Tucked behind the University of Central Florida Police Department on Libra Drive sits a single-story, brick-facade building that houses UCF Facilities and Safety. There, about 100 people plan new buildings, maintain landscapes, create sustainability initiatives and more for UCF. Thousands of cars zoom past daily, but likely not many passersby realize it’s there.
Hannah Hollinger is one of the few who does. A senior studying environmental studies, Hollinger became aware of UCF Facilities and Safety by being involved in Energy Knights, a student club that focuses on spreading knowledge of how to be more environmentally friendly. The Energy Knights’ president at the time told Hollinger that Facilities and Safety was looking for an intern.
“I went to see what it was about, and I was beside myself,” Hollinger said. “I thought ‘This is what I want to get into.’ I didn’t even realize it existed.”
In July 2015 Hollinger became Facilities and Safety’s Sustainability Initiatives’ social outreach intern, in charge of marketing campaigns that can educate the UCF community on sustainability efforts. After a year of seeing firsthand how Facilities and Safety works to make UCF a more sustainable campus, she realized something was missing: student input.
“I realized how, as a student, we don’t have access to understand what happens behind closed doors when it comes to sustainability, operations and facilities at UCF,” she said. “We needed a connecting piece between students and operations.”
That’s what inspired her to create the Student Sustainability Advisory Committee, a 13-person committee that began last August. It gives students access to UCF’s faculty and staff Sustainability Advisory Committee meetings, and the opportunity to help improve UCF’s sustainability in return for internship credit. Students commit for one academic year to create proposals on how they think UCF can improve its sustainability and present them to SAC members who can help make them a reality. The first proposals are expected to be presented this month.

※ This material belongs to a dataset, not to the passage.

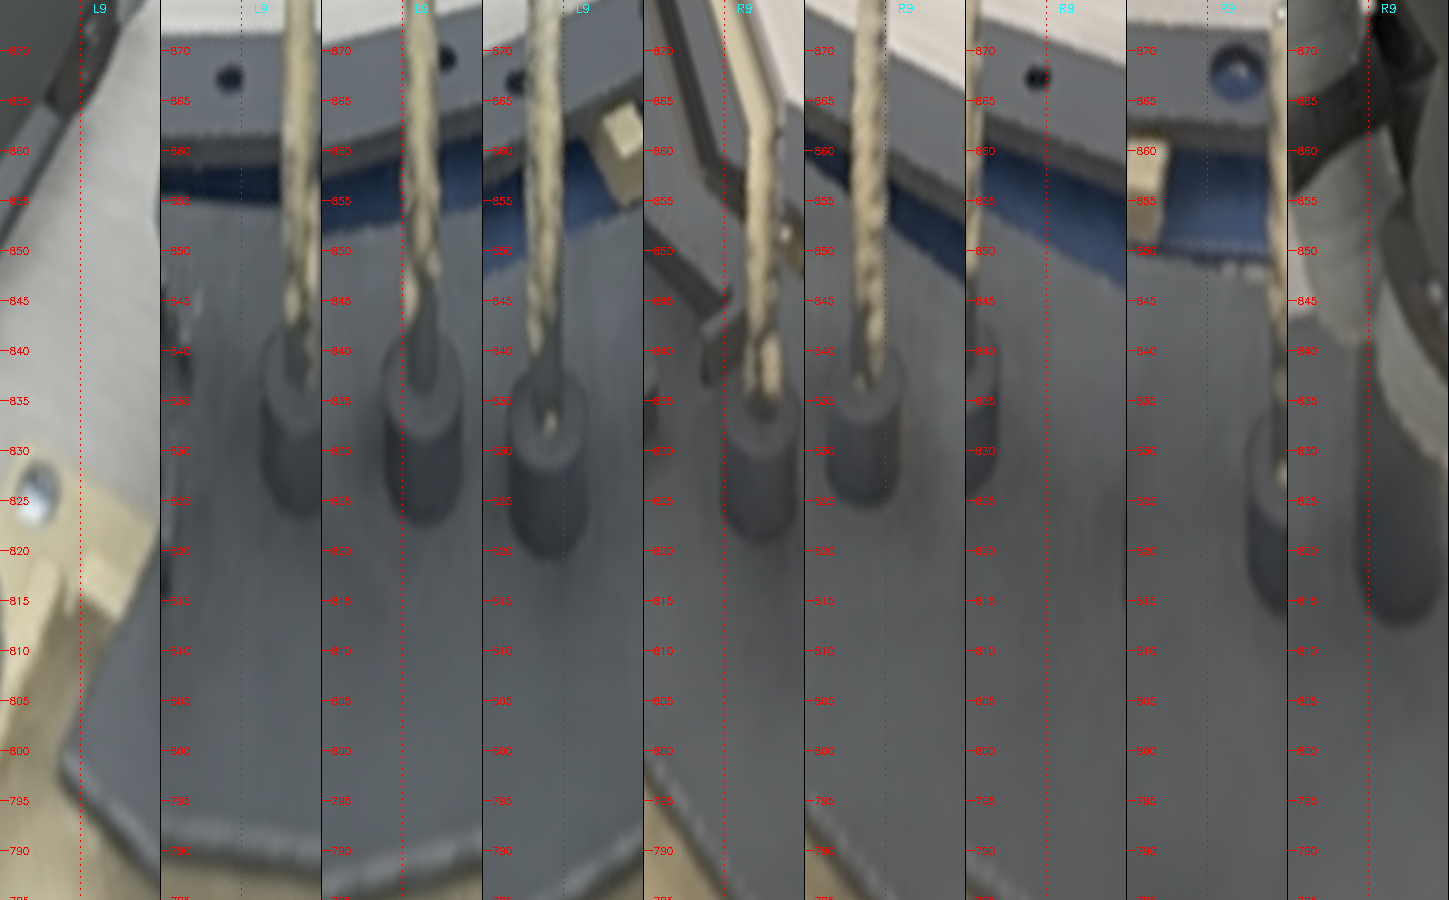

Although there’s no guarantee the student ideas will be implemented, Hollinger is confident most are at least feasible. One proposal is a composting pilot program in The Burnett Honors College. Another idea is to take a plain exterior wall on campus and make it a green wall with plants hanging from top to bottom, which can improve air quality and overall quality of life. “We can utilize what used to be just concrete or drywall and make it into a living organism and a place you desire to be,” said Hollinger, who also is the Student Government Association’s health and sustainability coordinator.
A third proposal is to create a community garden at Lake Claire where students can manage their own plot and grow their own fruits and vegetables.
Targets of each proposal range from improving campus buildings, land, energy usage, food, transportation, waste and water.
The creation of the student committee has been mutually beneficial for students and staff. Students get hands-on learning experiences outside the classroom, and in turn, Facilities and Safety has a stream of fresh, innovative ideas, said Yarazeth Watson Colon, coordinator of UCF Sustainability Initiatives. Even though Hollinger will graduate in May, the student committee will live on.
“We want to continue having students come out of the classroom and into the field to help prepare them for the workforce that’s growing and changing,” Colon said.
Hollinger first became passionate about environmental issues in her AP Environmental Studies class in high school where she learned the importance of the field and that its job demand was growing. With a Pegasus Scholarship in hand and a growing passion due to the “climate-change uproar” at the time, as she calls it, Hollinger came to UCF in 2013 to pursue an environmental studies degree and a career in urban planning or public administration.
“I found other people that care – sometimes I feel like even more than I do – and that’s been really encouraging to me,” she said. “Plus, there are so many clubs on campus with an environmental aspect. I don’t think I would’ve gotten that level of exposure had I not come to UCF.”
As Hollinger’s time at UCF winds down, she can rest easy knowing her original mission of social outreach for sustainability initiatives at UCF has been successful.
“People have emailed me often asking about the opportunity with the SSAC,” she said. “It’s now something other people want to be part of.”